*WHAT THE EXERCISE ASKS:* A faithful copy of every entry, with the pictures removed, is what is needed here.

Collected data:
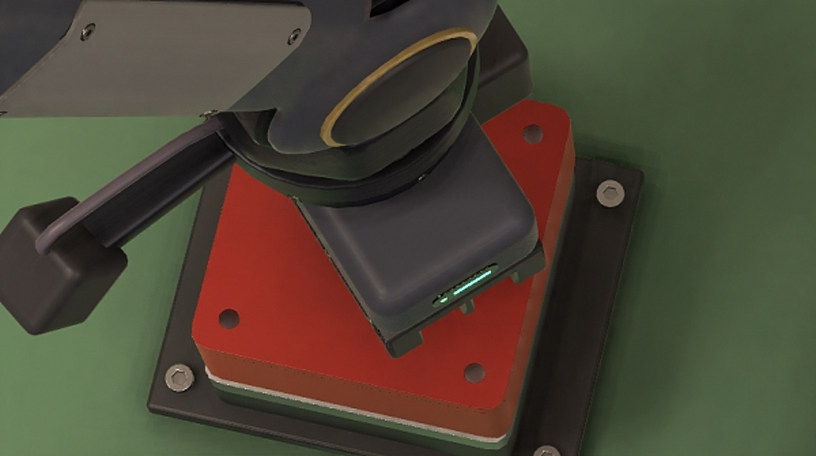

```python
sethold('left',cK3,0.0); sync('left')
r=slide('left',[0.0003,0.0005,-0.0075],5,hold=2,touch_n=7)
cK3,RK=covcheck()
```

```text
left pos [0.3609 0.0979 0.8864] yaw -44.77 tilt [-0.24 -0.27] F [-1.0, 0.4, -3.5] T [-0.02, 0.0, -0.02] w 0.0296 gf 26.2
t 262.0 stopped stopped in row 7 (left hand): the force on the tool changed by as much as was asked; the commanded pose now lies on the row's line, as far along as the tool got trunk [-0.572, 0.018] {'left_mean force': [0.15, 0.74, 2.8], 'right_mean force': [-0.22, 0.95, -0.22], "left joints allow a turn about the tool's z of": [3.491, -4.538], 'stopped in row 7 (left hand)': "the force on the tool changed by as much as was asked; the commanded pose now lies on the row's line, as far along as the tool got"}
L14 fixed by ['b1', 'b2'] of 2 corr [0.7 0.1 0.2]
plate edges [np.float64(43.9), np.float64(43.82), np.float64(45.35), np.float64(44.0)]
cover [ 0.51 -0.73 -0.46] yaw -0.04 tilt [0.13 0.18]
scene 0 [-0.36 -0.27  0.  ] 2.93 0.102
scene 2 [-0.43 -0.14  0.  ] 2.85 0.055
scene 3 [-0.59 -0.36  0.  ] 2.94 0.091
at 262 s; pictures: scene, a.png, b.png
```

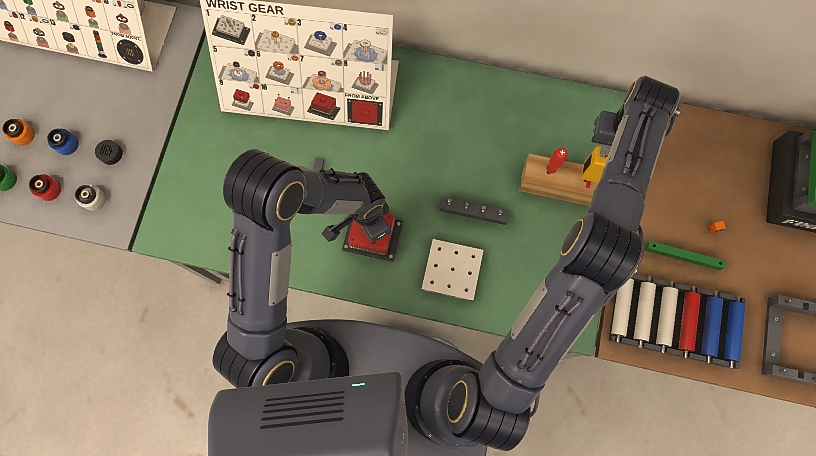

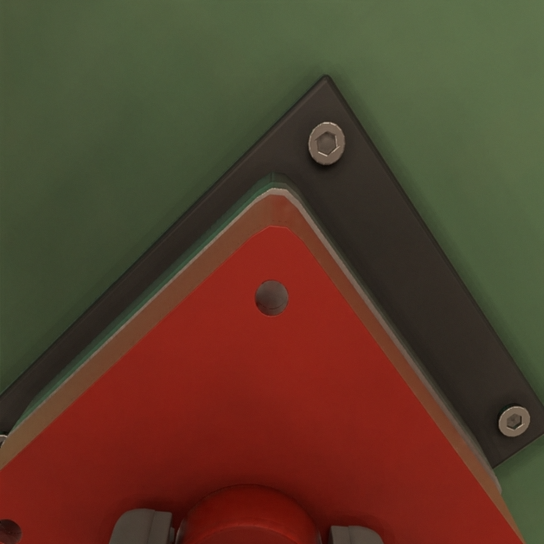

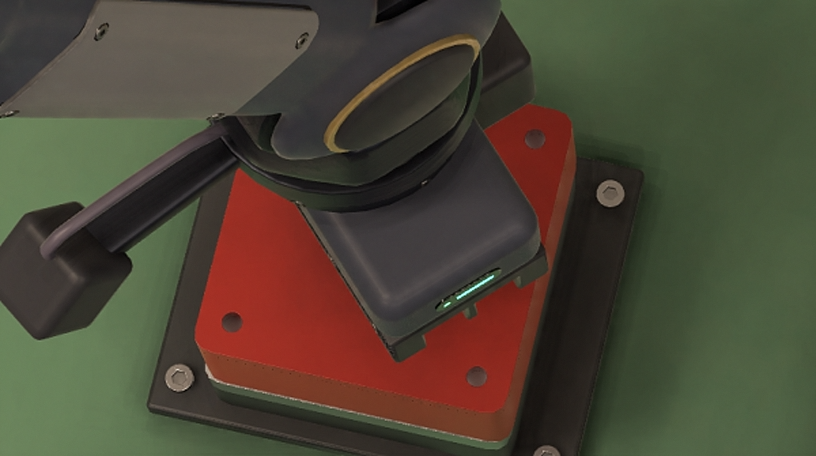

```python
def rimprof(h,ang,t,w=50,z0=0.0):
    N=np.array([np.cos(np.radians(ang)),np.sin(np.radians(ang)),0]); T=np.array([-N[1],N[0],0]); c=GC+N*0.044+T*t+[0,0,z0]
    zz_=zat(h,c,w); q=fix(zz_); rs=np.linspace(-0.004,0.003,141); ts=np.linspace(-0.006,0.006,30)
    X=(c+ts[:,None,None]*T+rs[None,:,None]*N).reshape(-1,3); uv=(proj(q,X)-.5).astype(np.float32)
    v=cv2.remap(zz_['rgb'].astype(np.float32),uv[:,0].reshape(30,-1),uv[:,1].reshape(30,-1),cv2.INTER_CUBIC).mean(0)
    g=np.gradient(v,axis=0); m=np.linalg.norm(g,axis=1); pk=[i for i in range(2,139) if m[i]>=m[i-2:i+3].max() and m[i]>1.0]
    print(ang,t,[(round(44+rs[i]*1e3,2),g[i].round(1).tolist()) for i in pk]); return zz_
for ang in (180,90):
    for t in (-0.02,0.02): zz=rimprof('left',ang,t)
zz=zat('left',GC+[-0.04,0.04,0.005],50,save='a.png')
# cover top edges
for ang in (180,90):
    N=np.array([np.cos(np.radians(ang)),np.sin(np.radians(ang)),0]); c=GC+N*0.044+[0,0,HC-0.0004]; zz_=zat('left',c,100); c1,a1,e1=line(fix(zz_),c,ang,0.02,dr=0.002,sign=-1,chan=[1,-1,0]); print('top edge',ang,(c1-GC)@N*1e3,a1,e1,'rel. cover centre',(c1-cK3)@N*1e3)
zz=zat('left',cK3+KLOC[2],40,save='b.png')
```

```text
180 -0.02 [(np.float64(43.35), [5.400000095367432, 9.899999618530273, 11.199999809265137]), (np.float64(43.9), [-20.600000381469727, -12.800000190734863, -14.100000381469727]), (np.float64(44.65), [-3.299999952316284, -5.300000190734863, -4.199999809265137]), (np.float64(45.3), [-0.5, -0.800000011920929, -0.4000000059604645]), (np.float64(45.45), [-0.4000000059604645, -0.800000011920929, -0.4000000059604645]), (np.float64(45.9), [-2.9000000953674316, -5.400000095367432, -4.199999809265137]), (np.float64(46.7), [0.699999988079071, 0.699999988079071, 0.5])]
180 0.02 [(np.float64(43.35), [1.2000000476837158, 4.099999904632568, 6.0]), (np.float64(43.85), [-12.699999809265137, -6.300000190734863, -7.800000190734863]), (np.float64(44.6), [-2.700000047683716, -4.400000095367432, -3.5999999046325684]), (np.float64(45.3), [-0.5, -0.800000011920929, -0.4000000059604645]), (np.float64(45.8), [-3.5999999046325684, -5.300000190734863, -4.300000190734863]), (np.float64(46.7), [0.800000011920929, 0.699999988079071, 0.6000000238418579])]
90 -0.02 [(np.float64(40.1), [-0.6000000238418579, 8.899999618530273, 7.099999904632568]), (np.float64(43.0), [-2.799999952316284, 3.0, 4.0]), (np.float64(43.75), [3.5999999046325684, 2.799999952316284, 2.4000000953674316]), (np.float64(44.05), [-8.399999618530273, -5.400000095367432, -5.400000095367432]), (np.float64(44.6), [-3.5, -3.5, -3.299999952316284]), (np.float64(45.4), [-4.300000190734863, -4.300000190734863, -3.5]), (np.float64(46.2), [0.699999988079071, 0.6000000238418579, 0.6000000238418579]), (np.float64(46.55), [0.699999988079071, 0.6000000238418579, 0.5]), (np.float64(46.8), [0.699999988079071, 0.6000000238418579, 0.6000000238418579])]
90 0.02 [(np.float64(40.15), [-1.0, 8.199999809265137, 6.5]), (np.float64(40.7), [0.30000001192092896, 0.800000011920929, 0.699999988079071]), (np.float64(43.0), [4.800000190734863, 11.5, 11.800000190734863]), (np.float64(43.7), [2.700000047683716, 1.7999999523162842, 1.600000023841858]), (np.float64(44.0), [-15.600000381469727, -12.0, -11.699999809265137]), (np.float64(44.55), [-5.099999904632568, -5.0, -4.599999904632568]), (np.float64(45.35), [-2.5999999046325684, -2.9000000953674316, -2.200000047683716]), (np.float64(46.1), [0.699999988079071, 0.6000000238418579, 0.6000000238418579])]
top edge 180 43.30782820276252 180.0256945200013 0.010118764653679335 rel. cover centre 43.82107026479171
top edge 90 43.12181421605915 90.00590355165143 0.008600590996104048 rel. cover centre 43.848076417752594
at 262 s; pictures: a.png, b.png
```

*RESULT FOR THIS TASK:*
```python
sethold('left',cK3,0.0); sync('left')
r=slide('left',[0.0003,0.0005,-0.0075],5,hold=2,touch_n=7)
cK3,RK=covcheck()
```

```text
left pos [0.3609 0.0979 0.8864] yaw -44.77 tilt [-0.24 -0.27] F [-1.0, 0.4, -3.5] T [-0.02, 0.0, -0.02] w 0.0296 gf 26.2
t 262.0 stopped stopped in row 7 (left hand): the force on the tool changed by as much as was asked; the commanded pose now lies on the row's line, as far along as the tool got trunk [-0.572, 0.018] {'left_mean force': [0.15, 0.74, 2.8], 'right_mean force': [-0.22, 0.95, -0.22], "left joints allow a turn about the tool's z of": [3.491, -4.538], 'stopped in row 7 (left hand)': "the force on the tool changed by as much as was asked; the commanded pose now lies on the row's line, as far along as the tool got"}
L14 fixed by ['b1', 'b2'] of 2 corr [0.7 0.1 0.2]
plate edges [np.float64(43.9), np.float64(43.82), np.float64(45.35), np.float64(44.0)]
cover [ 0.51 -0.73 -0.46] yaw -0.04 tilt [0.13 0.18]
scene 0 [-0.36 -0.27  0.  ] 2.93 0.102
scene 2 [-0.43 -0.14  0.  ] 2.85 0.055
scene 3 [-0.59 -0.36  0.  ] 2.94 0.091
at 262 s; pictures: scene, a.png, b.png
```




```python
def rimprof(h,ang,t,w=50,z0=0.0):
    N=np.array([np.cos(np.radians(ang)),np.sin(np.radians(ang)),0]); T=np.array([-N[1],N[0],0]); c=GC+N*0.044+T*t+[0,0,z0]
    zz_=zat(h,c,w); q=fix(zz_); rs=np.linspace(-0.004,0.003,141); ts=np.linspace(-0.006,0.006,30)
    X=(c+ts[:,None,None]*T+rs[None,:,None]*N).reshape(-1,3); uv=(proj(q,X)-.5).astype(np.float32)
    v=cv2.remap(zz_['rgb'].astype(np.float32),uv[:,0].reshape(30,-1),uv[:,1].reshape(30,-1),cv2.INTER_CUBIC).mean(0)
    g=np.gradient(v,axis=0); m=np.linalg.norm(g,axis=1); pk=[i for i in range(2,139) if m[i]>=m[i-2:i+3].max() and m[i]>1.0]
    print(ang,t,[(round(44+rs[i]*1e3,2),g[i].round(1).tolist()) for i in pk]); return zz_
for ang in (180,90):
    for t in (-0.02,0.02): zz=rimprof('left',ang,t)
zz=zat('left',GC+[-0.04,0.04,0.005],50,save='a.png')
# cover top edges
for ang in (180,90):
    N=np.array([np.cos(np.radians(ang)),np.sin(np.radians(ang)),0]); c=GC+N*0.044+[0,0,HC-0.0004]; zz_=zat('left',c,100); c1,a1,e1=line(fix(zz_),c,ang,0.02,dr=0.002,sign=-1,chan=[1,-1,0]); print('top edge',ang,(c1-GC)@N*1e3,a1,e1,'rel. cover centre',(c1-cK3)@N*1e3)
zz=zat('left',cK3+KLOC[2],40,save='b.png')
```

```text
180 -0.02 [(np.float64(43.35), [5.400000095367432, 9.899999618530273, 11.199999809265137]), (np.float64(43.9), [-20.600000381469727, -12.800000190734863, -14.100000381469727]), (np.float64(44.65), [-3.299999952316284, -5.300000190734863, -4.199999809265137]), (np.float64(45.3), [-0.5, -0.800000011920929, -0.4000000059604645]), (np.float64(45.45), [-0.4000000059604645, -0.800000011920929, -0.4000000059604645]), (np.float64(45.9), [-2.9000000953674316, -5.400000095367432, -4.199999809265137]), (np.float64(46.7), [0.699999988079071, 0.699999988079071, 0.5])]
180 0.02 [(np.float64(43.35), [1.2000000476837158, 4.099999904632568, 6.0]), (np.float64(43.85), [-12.699999809265137, -6.300000190734863, -7.800000190734863]), (np.float64(44.6), [-2.700000047683716, -4.400000095367432, -3.5999999046325684]), (np.float64(45.3), [-0.5, -0.800000011920929, -0.4000000059604645]), (np.float64(45.8), [-3.5999999046325684, -5.300000190734863, -4.300000190734863]), (np.float64(46.7), [0.800000011920929, 0.699999988079071, 0.6000000238418579])]
90 -0.02 [(np.float64(40.1), [-0.6000000238418579, 8.899999618530273, 7.099999904632568]), (np.float64(43.0), [-2.799999952316284, 3.0, 4.0]), (np.float64(43.75), [3.5999999046325684, 2.799999952316284, 2.4000000953674316]), (np.float64(44.05), [-8.399999618530273, -5.400000095367432, -5.400000095367432]), (np.float64(44.6), [-3.5, -3.5, -3.299999952316284]), (np.float64(45.4), [-4.300000190734863, -4.300000190734863, -3.5]), (np.float64(46.2), [0.699999988079071, 0.6000000238418579, 0.6000000238418579]), (np.float64(46.55), [0.699999988079071, 0.6000000238418579, 0.5]), (np.float64(46.8), [0.699999988079071, 0.6000000238418579, 0.6000000238418579])]
90 0.02 [(np.float64(40.15), [-1.0, 8.199999809265137, 6.5]), (np.float64(40.7), [0.30000001192092896, 0.800000011920929, 0.699999988079071]), (np.float64(43.0), [4.800000190734863, 11.5, 11.800000190734863]), (np.float64(43.7), [2.700000047683716, 1.7999999523162842, 1.600000023841858]), (np.float64(44.0), [-15.600000381469727, -12.0, -11.699999809265137]), (np.float64(44.55), [-5.099999904632568, -5.0, -4.599999904632568]), (np.float64(45.35), [-2.5999999046325684, -2.9000000953674316, -2.200000047683716]), (np.float64(46.1), [0.699999988079071, 0.6000000238418579, 0.6000000238418579])]
top edge 180 43.30782820276252 180.0256945200013 0.010118764653679335 rel. cover centre 43.82107026479171
top edge 90 43.12181421605915 90.00590355165143 0.008600590996104048 rel. cover centre 43.848076417752594
at 262 s; pictures: a.png, b.png
```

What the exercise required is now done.